Now for a privacy story that deserves real attention: researchers at Germany’s Karlsruhe Institute of Technology say ordinary WiFi networks can be used to identify people with near-perfect accuracy by analyzing how radio waves reflect off the human body. The unsettling part is the data source: they rely on routine beamforming feedback that devices send to routers during normal operation—and that information is often unencrypted and readable by someone nearby. In tests with a large group of participants, they report identification that works in seconds, even if the person isn’t carrying a device, because nearby connected gadgets still generate enough WiFi activity.
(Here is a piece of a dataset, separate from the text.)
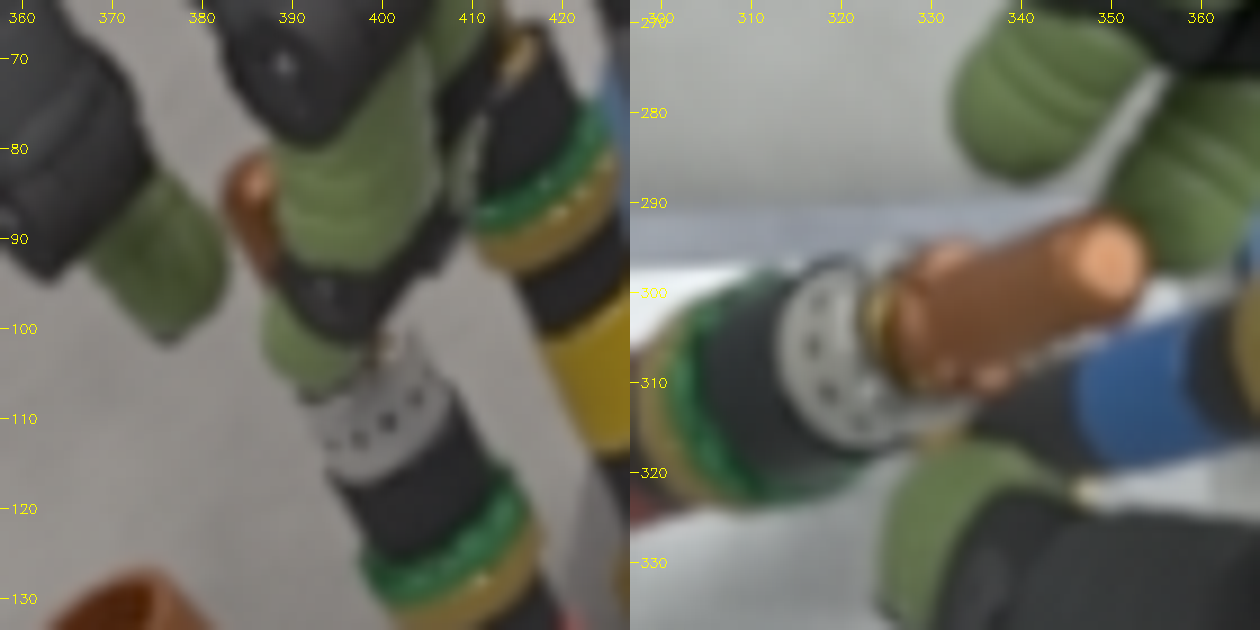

If that generalizes, it turns common routers in homes, offices, and public venues into potential silent tracking infrastructure. The researchers are pushing for privacy protections to be baked into upcoming WiFi standards, because this isn’t about one vulnerable product—it’s about a capability that could scale quietly and fast.

On the business and policy side, quantum computing is getting another push from Washington. The U.S. Department of Commerce has signed a set of letters of intent tied to CHIPS and Science Act incentives, spreading support across multiple quantum companies and approaches. The takeaway isn’t that quantum is suddenly “solved.” It’s that the U.S. is trying to de-risk the race by funding a portfolio rather than betting on one hardware strategy—and markets noticed, with quantum-related stocks reacting quickly. For the broader tech world, this matters because it’s a signal: quantum is moving from a mostly research-driven storyline to a commercialization storyline, even if major hurdles like reliability and scale are still very real.
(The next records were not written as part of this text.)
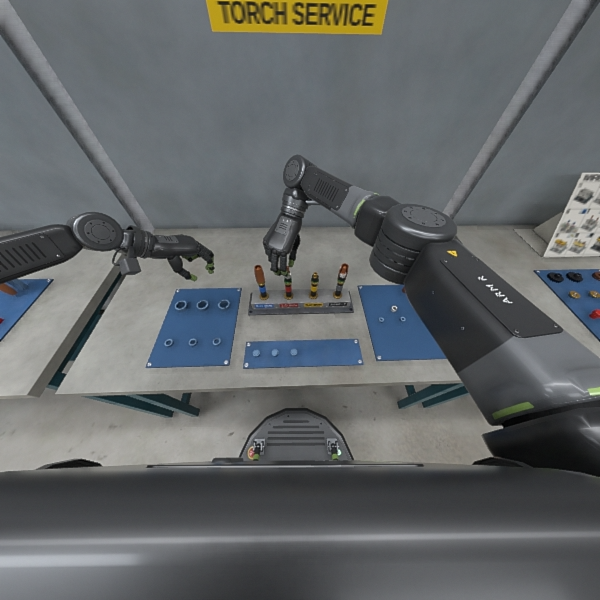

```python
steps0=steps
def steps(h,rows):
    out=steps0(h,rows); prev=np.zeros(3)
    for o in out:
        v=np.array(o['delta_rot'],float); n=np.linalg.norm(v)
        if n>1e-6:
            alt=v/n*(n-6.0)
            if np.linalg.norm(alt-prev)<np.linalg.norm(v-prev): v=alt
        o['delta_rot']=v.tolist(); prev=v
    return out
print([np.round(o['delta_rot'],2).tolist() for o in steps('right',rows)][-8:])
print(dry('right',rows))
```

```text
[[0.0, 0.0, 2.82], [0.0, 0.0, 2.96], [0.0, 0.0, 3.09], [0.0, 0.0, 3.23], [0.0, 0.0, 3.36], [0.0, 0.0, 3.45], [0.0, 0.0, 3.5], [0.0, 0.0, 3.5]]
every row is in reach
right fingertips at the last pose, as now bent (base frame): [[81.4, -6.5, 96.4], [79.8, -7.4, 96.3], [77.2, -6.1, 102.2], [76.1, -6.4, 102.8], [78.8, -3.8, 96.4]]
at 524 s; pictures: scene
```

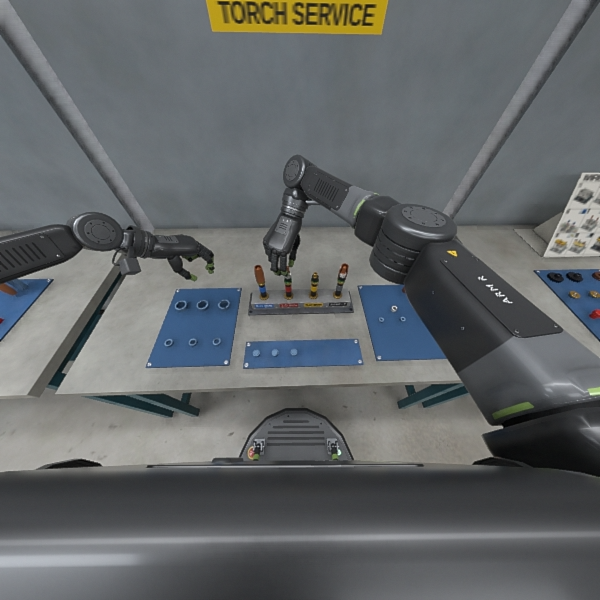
That funding news also intersected with a broader market moment: Nvidia just capped off the latest tech earnings cycle with another huge quarter and a fresh wave of shareholder-friendly moves. But the more revealing part was strategic. CEO Jensen Huang acknowledged Nvidia has largely ceded China’s AI chip market to Huawei under the weight of export controls and China’s domestic push. That’s a blunt reminder that geopolitics is no longer a side plot in the semiconductor story—it’s shaping growth paths. Nvidia also continues signaling it wants to be more than the company powering hyperscale data centers. By changing how it reports parts of the business and emphasizing “edge” opportunities—think PCs, robotics, and cars—it’s telling investors the next phase is about where AI runs, not just where it’s trained. And as expectations climb, even blowout numbers don’t guarantee the stock reaction you might assume.
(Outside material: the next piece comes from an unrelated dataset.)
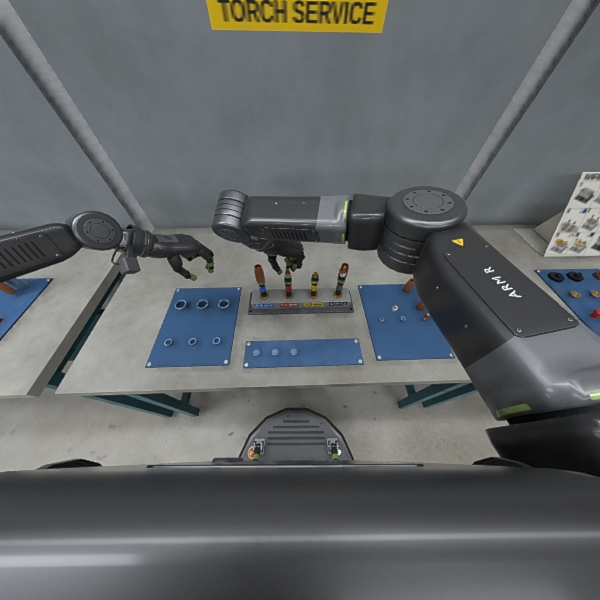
Finally, two advances in lab-grown human tissues show how quickly organoid research is maturing—literally. First, researchers described a “confined culture” approach that helps fuse large numbers of stem-cell-derived gut spheroids into longer, tube-like tissues that can be transplanted earlier and engraft more effectively than typical small, round organoids. The headline result: these engineered gut tissues developed their own human-origin enteric nervous system—neurons and supporting cells—without needing extra added nerve precursor cells. After transplantation, they even showed nerve-dependent contractions that resemble adult intestinal movement. That’s a big step for disease modeling, and a promising direction for future graft-based treatments for intestinal failure. Second, a team in Shanghai reported what they describe as the first lab-grown sinoatrial node organoid—the tiny natural pacemaker region of the heart. Because this tissue is hard to study directly in patients and animal models don’t always match human pacing, a human-like organoid could be valuable for understanding arrhythmias and testing drugs. Longer-term, it points toward the idea of biological pacemakers that might reduce dependence on implanted electronics—still a future concept, but one that’s becoming easier to imagine.